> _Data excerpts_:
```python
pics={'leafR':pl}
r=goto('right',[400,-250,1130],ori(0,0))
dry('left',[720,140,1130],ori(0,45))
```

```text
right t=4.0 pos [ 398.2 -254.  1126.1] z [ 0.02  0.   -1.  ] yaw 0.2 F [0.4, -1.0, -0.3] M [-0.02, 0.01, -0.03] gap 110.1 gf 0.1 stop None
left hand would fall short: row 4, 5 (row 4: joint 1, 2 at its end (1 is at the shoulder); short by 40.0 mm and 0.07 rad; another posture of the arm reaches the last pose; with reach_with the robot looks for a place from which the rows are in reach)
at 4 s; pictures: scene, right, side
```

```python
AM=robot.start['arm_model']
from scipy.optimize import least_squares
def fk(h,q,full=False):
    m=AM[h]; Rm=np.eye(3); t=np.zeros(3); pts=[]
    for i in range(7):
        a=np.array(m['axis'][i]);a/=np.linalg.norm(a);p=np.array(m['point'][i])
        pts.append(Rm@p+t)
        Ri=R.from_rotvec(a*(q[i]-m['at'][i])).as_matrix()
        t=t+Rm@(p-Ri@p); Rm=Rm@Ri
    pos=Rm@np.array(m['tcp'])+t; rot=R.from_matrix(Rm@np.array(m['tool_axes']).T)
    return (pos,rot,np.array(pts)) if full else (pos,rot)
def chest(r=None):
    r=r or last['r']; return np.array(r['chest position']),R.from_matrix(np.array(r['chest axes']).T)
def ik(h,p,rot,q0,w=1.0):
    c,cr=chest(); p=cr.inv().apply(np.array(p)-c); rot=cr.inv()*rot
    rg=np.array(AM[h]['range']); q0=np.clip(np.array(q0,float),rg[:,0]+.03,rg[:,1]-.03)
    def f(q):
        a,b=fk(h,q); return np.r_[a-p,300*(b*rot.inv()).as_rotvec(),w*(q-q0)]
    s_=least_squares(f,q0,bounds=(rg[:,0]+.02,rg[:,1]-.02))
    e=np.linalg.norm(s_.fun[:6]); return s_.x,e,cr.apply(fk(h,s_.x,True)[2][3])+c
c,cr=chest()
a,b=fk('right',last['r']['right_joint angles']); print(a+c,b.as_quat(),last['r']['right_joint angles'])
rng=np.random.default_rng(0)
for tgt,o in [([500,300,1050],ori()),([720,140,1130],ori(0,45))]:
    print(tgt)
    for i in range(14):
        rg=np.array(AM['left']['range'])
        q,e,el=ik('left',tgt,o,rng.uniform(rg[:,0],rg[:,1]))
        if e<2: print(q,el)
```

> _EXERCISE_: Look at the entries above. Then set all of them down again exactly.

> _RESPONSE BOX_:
```python
pics={'leafR':pl}
r=goto('right',[400,-250,1130],ori(0,0))
dry('left',[720,140,1130],ori(0,45))
```

```text
right t=4.0 pos [ 398.2 -254.  1126.1] z [ 0.02  0.   -1.  ] yaw 0.2 F [0.4, -1.0, -0.3] M [-0.02, 0.01, -0.03] gap 110.1 gf 0.1 stop None
left hand would fall short: row 4, 5 (row 4: joint 1, 2 at its end (1 is at the shoulder); short by 40.0 mm and 0.07 rad; another posture of the arm reaches the last pose; with reach_with the robot looks for a place from which the rows are in reach)
at 4 s; pictures: scene, right, side
```

```python
AM=robot.start['arm_model']
from scipy.optimize import least_squares
def fk(h,q,full=False):
    m=AM[h]; Rm=np.eye(3); t=np.zeros(3); pts=[]
    for i in range(7):
        a=np.array(m['axis'][i]);a/=np.linalg.norm(a);p=np.array(m['point'][i])
        pts.append(Rm@p+t)
        Ri=R.from_rotvec(a*(q[i]-m['at'][i])).as_matrix()
        t=t+Rm@(p-Ri@p); Rm=Rm@Ri
    pos=Rm@np.array(m['tcp'])+t; rot=R.from_matrix(Rm@np.array(m['tool_axes']).T)
    return (pos,rot,np.array(pts)) if full else (pos,rot)
def chest(r=None):
    r=r or last['r']; return np.array(r['chest position']),R.from_matrix(np.array(r['chest axes']).T)
def ik(h,p,rot,q0,w=1.0):
    c,cr=chest(); p=cr.inv().apply(np.array(p)-c); rot=cr.inv()*rot
    rg=np.array(AM[h]['range']); q0=np.clip(np.array(q0,float),rg[:,0]+.03,rg[:,1]-.03)
    def f(q):
        a,b=fk(h,q); return np.r_[a-p,300*(b*rot.inv()).as_rotvec(),w*(q-q0)]
    s_=least_squares(f,q0,bounds=(rg[:,0]+.02,rg[:,1]-.02))
    e=np.linalg.norm(s_.fun[:6]); return s_.x,e,cr.apply(fk(h,s_.x,True)[2][3])+c
c,cr=chest()
a,b=fk('right',last['r']['right_joint angles']); print(a+c,b.as_quat(),last['r']['right_joint angles'])
rng=np.random.default_rng(0)
for tgt,o in [([500,300,1050],ori()),([720,140,1130],ori(0,45))]:
    print(tgt)
    for i in range(14):
        rg=np.array(AM['left']['range'])
        q,e,el=ik('left',tgt,o,rng.uniform(rg[:,0],rg[:,1]))
        if e<2: print(q,el)
```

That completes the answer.